Neither the content of the Company's website (or any other website) nor any website accessible by hyperlinks on the Company's website (or any other website) is incorporated in, or forms part of, this Announcement.

In accordance with the Packaged Retail and Insurance-based Investment Products Regulation (EU) No 1286/2014, the Key Information Document relating to the Company is available to investors at https://www.tritaxbigbox.co.uk/.

 

Information to Distributors

Solely for the purposes of the product governance requirements contained within: (a) EU Directive 2014/65/EU on markets in financial instruments, as amended ("MiFID II"); (b) Articles 9 and 10 of Commission Delegated Directive (EU) 2017/593 supplementing MiFID II; (c) local implementing measures within the European Economic Area; and (d) local implementing measures in the United Kingdom as they form part of UK domestic law by virtue of the European Union (Withdrawal) Act 2018, as amended, and regulations made under that Act (together, the "MiFID II Product Governance Requirements"), and disclaiming all and any liability, whether arising in tort, contract or otherwise, which any "manufacturer" (for the purposes of the MiFID II Product Governance Requirements) may otherwise have with respect thereto, the New Ordinary Shares have been subject to a product approval process, which has determined that the New Ordinary Shares are: (i) compatible with an end target market of retail investors and investors who meet the criteria of professional clients and eligible counterparties, each as defined in MiFID II; and (ii) eligible for distribution through all distribution channels as are permitted by MiFID II (the "Target Market Assessment").

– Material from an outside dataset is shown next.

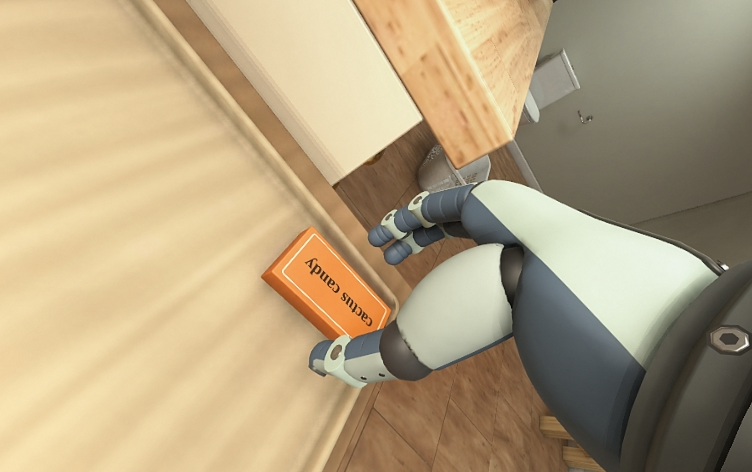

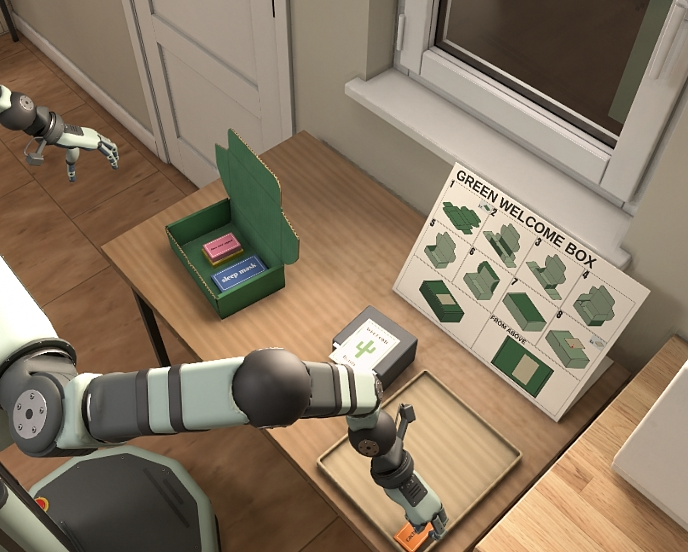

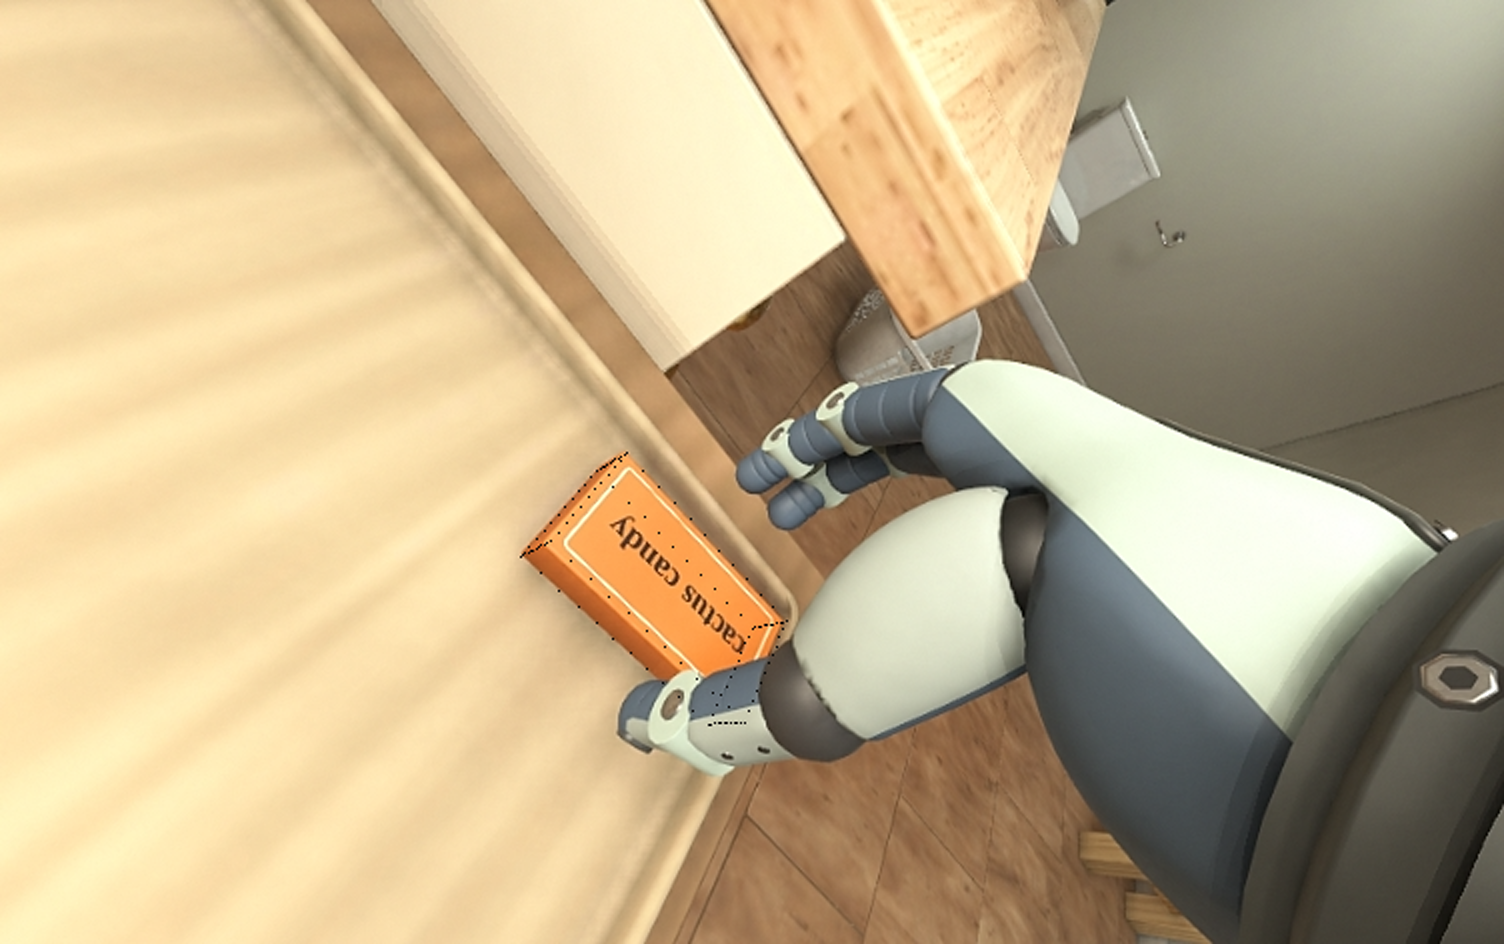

Notwithstanding the Target Market Assessment, distributors should note that: the price of the New Ordinary Shares may decline and investors could lose all or part of their investment; the New Ordinary Shares offer no guaranteed income and no capital protection; and an investment in the New Ordinary Shares is compatible only with investors who do not need a guaranteed income or capital protection, who (either alone or in conjunction with an appropriate financial or other adviser) are capable of evaluating the merits and risks of such an investment and who have sufficient resources to be able to bear any losses that may result therefrom. Furthermore, it is noted that, notwithstanding the Target Market Assessment, Jefferies and J.P. Morgan Cazenove will only procure investors who meet the criteria of professional clients and eligible counterparties.

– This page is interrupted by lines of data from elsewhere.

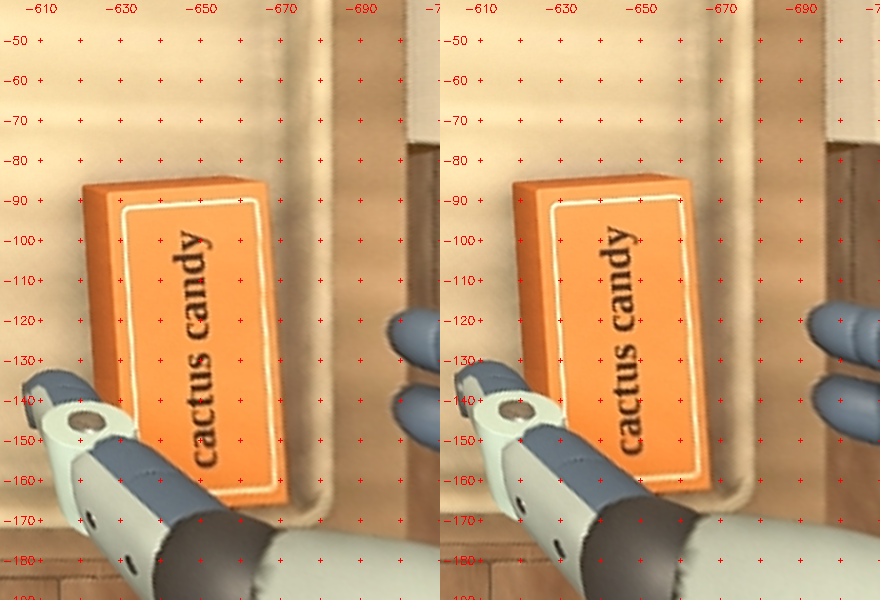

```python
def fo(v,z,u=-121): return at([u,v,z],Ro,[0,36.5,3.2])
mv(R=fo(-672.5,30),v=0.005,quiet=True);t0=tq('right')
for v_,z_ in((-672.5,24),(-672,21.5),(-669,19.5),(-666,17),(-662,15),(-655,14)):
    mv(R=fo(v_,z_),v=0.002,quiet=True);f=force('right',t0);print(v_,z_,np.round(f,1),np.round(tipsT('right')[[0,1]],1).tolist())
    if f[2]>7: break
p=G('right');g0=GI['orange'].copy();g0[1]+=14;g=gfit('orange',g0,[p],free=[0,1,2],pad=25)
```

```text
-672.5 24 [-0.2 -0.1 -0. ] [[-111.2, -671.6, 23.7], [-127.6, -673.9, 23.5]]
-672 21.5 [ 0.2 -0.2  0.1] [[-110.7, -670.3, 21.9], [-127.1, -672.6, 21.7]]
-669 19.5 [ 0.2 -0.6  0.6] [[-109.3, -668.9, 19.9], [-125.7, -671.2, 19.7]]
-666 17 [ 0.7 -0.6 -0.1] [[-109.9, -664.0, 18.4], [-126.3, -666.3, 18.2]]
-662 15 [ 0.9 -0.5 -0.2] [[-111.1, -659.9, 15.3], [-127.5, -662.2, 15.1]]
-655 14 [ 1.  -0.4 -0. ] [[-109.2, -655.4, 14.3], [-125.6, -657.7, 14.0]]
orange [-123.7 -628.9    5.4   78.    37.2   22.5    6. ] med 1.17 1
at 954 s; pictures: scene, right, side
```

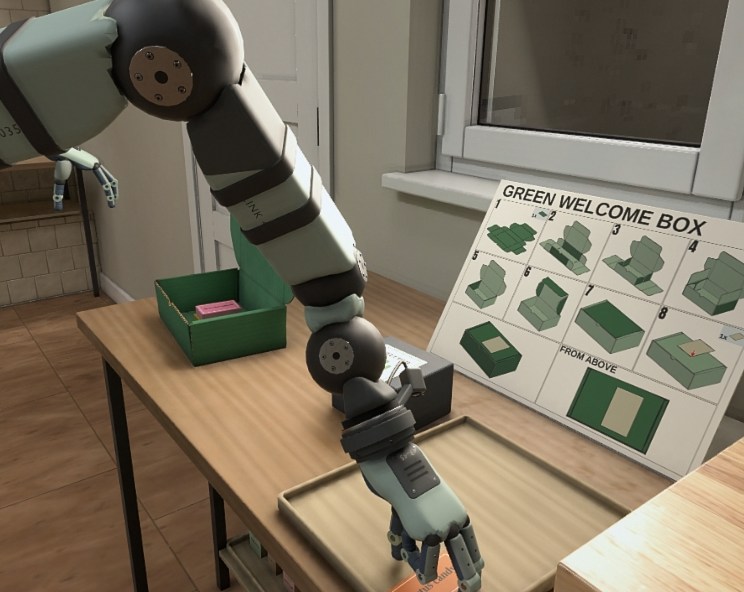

For the avoidance of doubt, the Target Market Assessment does not constitute: (a) an assessment of suitability or appropriateness for the purposes of MiFID II; or (b) a recommendation to any investor or group of investors to invest in, or purchase, or take any other action whatsoever with respect to the New Ordinary Shares.

Each distributor is responsible for undertaking its own Target Market Assessment in respect of the New Ordinary Shares and determining appropriate distribution channels.